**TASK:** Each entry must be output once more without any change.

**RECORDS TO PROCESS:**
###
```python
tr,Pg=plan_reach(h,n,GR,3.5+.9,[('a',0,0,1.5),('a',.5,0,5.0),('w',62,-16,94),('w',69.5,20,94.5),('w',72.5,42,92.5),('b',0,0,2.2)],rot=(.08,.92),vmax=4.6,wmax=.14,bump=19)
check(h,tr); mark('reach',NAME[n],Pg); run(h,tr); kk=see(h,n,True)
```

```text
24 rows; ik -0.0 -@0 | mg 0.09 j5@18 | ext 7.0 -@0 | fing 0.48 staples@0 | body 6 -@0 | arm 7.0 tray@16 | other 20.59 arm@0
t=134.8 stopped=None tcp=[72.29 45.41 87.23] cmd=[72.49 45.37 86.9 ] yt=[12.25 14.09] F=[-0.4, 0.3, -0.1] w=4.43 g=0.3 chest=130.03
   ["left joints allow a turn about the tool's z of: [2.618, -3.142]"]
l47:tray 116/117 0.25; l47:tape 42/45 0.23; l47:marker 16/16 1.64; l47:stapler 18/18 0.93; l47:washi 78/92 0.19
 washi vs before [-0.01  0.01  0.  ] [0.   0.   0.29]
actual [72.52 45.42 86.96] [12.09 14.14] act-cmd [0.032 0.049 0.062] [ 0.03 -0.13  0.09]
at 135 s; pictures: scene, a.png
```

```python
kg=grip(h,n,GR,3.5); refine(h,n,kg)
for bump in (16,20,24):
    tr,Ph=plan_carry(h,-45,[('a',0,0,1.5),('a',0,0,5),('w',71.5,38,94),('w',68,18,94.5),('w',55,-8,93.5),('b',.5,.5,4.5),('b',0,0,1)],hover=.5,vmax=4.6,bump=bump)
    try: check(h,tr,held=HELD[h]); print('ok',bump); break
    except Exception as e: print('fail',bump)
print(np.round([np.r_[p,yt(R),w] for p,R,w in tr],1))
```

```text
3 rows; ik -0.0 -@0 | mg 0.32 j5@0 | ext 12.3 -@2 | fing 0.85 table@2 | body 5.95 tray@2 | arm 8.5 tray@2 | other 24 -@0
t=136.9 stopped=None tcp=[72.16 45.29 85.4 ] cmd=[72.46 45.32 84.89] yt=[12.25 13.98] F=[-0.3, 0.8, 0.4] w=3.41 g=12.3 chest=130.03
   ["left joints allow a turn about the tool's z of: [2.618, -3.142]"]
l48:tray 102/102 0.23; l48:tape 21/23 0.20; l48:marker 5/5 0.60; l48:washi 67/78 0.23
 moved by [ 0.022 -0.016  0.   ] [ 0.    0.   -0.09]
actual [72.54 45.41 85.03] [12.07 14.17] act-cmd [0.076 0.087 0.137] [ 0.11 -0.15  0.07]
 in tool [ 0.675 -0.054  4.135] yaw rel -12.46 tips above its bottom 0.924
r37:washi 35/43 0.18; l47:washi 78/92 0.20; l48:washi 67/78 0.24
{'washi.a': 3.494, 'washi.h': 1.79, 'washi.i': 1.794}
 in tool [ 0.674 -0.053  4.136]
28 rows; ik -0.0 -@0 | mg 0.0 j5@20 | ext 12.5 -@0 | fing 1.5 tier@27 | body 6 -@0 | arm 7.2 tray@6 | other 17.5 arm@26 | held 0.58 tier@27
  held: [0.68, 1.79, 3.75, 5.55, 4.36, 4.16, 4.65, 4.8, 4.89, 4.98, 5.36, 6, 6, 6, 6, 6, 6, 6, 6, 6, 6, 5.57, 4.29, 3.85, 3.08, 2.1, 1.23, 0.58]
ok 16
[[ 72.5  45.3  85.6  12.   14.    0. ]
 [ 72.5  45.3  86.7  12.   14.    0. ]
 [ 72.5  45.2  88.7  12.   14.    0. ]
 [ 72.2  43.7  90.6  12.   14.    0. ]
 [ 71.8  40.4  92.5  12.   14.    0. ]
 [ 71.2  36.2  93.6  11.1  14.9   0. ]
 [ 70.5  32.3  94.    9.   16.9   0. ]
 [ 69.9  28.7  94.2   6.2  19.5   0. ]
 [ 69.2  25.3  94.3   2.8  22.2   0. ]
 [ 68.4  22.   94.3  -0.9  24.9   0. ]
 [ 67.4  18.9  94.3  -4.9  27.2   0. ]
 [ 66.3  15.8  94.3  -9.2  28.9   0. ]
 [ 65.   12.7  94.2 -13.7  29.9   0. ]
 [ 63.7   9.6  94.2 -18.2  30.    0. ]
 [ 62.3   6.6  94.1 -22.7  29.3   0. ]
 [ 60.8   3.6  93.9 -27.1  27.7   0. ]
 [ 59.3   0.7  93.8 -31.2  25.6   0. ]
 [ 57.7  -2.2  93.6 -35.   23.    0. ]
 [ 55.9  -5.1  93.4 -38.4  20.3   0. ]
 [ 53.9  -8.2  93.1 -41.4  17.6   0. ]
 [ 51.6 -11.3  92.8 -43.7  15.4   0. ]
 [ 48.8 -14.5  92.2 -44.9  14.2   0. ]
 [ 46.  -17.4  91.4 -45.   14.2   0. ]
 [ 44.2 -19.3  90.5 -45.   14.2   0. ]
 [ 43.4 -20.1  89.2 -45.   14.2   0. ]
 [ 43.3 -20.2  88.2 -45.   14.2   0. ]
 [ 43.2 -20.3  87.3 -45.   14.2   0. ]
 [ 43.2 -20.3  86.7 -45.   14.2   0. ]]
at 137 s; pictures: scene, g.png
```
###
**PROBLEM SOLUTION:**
```python
tr,Pg=plan_reach(h,n,GR,3.5+.9,[('a',0,0,1.5),('a',.5,0,5.0),('w',62,-16,94),('w',69.5,20,94.5),('w',72.5,42,92.5),('b',0,0,2.2)],rot=(.08,.92),vmax=4.6,wmax=.14,bump=19)
check(h,tr); mark('reach',NAME[n],Pg); run(h,tr); kk=see(h,n,True)
```

```text
24 rows; ik -0.0 -@0 | mg 0.09 j5@18 | ext 7.0 -@0 | fing 0.48 staples@0 | body 6 -@0 | arm 7.0 tray@16 | other 20.59 arm@0
t=134.8 stopped=None tcp=[72.29 45.41 87.23] cmd=[72.49 45.37 86.9 ] yt=[12.25 14.09] F=[-0.4, 0.3, -0.1] w=4.43 g=0.3 chest=130.03
   ["left joints allow a turn about the tool's z of: [2.618, -3.142]"]
l47:tray 116/117 0.25; l47:tape 42/45 0.23; l47:marker 16/16 1.64; l47:stapler 18/18 0.93; l47:washi 78/92 0.19
 washi vs before [-0.01  0.01  0.  ] [0.   0.   0.29]
actual [72.52 45.42 86.96] [12.09 14.14] act-cmd [0.032 0.049 0.062] [ 0.03 -0.13  0.09]
at 135 s; pictures: scene, a.png
```

```python
kg=grip(h,n,GR,3.5); refine(h,n,kg)
for bump in (16,20,24):
    tr,Ph=plan_carry(h,-45,[('a',0,0,1.5),('a',0,0,5),('w',71.5,38,94),('w',68,18,94.5),('w',55,-8,93.5),('b',.5,.5,4.5),('b',0,0,1)],hover=.5,vmax=4.6,bump=bump)
    try: check(h,tr,held=HELD[h]); print('ok',bump); break
    except Exception as e: print('fail',bump)
print(np.round([np.r_[p,yt(R),w] for p,R,w in tr],1))
```

```text
3 rows; ik -0.0 -@0 | mg 0.32 j5@0 | ext 12.3 -@2 | fing 0.85 table@2 | body 5.95 tray@2 | arm 8.5 tray@2 | other 24 -@0
t=136.9 stopped=None tcp=[72.16 45.29 85.4 ] cmd=[72.46 45.32 84.89] yt=[12.25 13.98] F=[-0.3, 0.8, 0.4] w=3.41 g=12.3 chest=130.03
   ["left joints allow a turn about the tool's z of: [2.618, -3.142]"]
l48:tray 102/102 0.23; l48:tape 21/23 0.20; l48:marker 5/5 0.60; l48:washi 67/78 0.23
 moved by [ 0.022 -0.016  0.   ] [ 0.    0.   -0.09]
actual [72.54 45.41 85.03] [12.07 14.17] act-cmd [0.076 0.087 0.137] [ 0.11 -0.15  0.07]
 in tool [ 0.675 -0.054  4.135] yaw rel -12.46 tips above its bottom 0.924
r37:washi 35/43 0.18; l47:washi 78/92 0.20; l48:washi 67/78 0.24
{'washi.a': 3.494, 'washi.h': 1.79, 'washi.i': 1.794}
 in tool [ 0.674 -0.053  4.136]
28 rows; ik -0.0 -@0 | mg 0.0 j5@20 | ext 12.5 -@0 | fing 1.5 tier@27 | body 6 -@0 | arm 7.2 tray@6 | other 17.5 arm@26 | held 0.58 tier@27
  held: [0.68, 1.79, 3.75, 5.55, 4.36, 4.16, 4.65, 4.8, 4.89, 4.98, 5.36, 6, 6, 6, 6, 6, 6, 6, 6, 6, 6, 5.57, 4.29, 3.85, 3.08, 2.1, 1.23, 0.58]
ok 16
[[ 72.5  45.3  85.6  12.   14.    0. ]
 [ 72.5  45.3  86.7  12.   14.    0. ]
 [ 72.5  45.2  88.7  12.   14.    0. ]
 [ 72.2  43.7  90.6  12.   14.    0. ]
 [ 71.8  40.4  92.5  12.   14.    0. ]
 [ 71.2  36.2  93.6  11.1  14.9   0. ]
 [ 70.5  32.3  94.    9.   16.9   0. ]
 [ 69.9  28.7  94.2   6.2  19.5   0. ]
 [ 69.2  25.3  94.3   2.8  22.2   0. ]
 [ 68.4  22.   94.3  -0.9  24.9   0. ]
 [ 67.4  18.9  94.3  -4.9  27.2   0. ]
 [ 66.3  15.8  94.3  -9.2  28.9   0. ]
 [ 65.   12.7  94.2 -13.7  29.9   0. ]
 [ 63.7   9.6  94.2 -18.2  30.    0. ]
 [ 62.3   6.6  94.1 -22.7  29.3   0. ]
 [ 60.8   3.6  93.9 -27.1  27.7   0. ]
 [ 59.3   0.7  93.8 -31.2  25.6   0. ]
 [ 57.7  -2.2  93.6 -35.   23.    0. ]
 [ 55.9  -5.1  93.4 -38.4  20.3   0. ]
 [ 53.9  -8.2  93.1 -41.4  17.6   0. ]
 [ 51.6 -11.3  92.8 -43.7  15.4   0. ]
 [ 48.8 -14.5  92.2 -44.9  14.2   0. ]
 [ 46.  -17.4  91.4 -45.   14.2   0. ]
 [ 44.2 -19.3  90.5 -45.   14.2   0. ]
 [ 43.4 -20.1  89.2 -45.   14.2   0. ]
 [ 43.3 -20.2  88.2 -45.   14.2   0. ]
 [ 43.2 -20.3  87.3 -45.   14.2   0. ]
 [ 43.2 -20.3  86.7 -45.   14.2   0. ]]
at 137 s; pictures: scene, g.png
```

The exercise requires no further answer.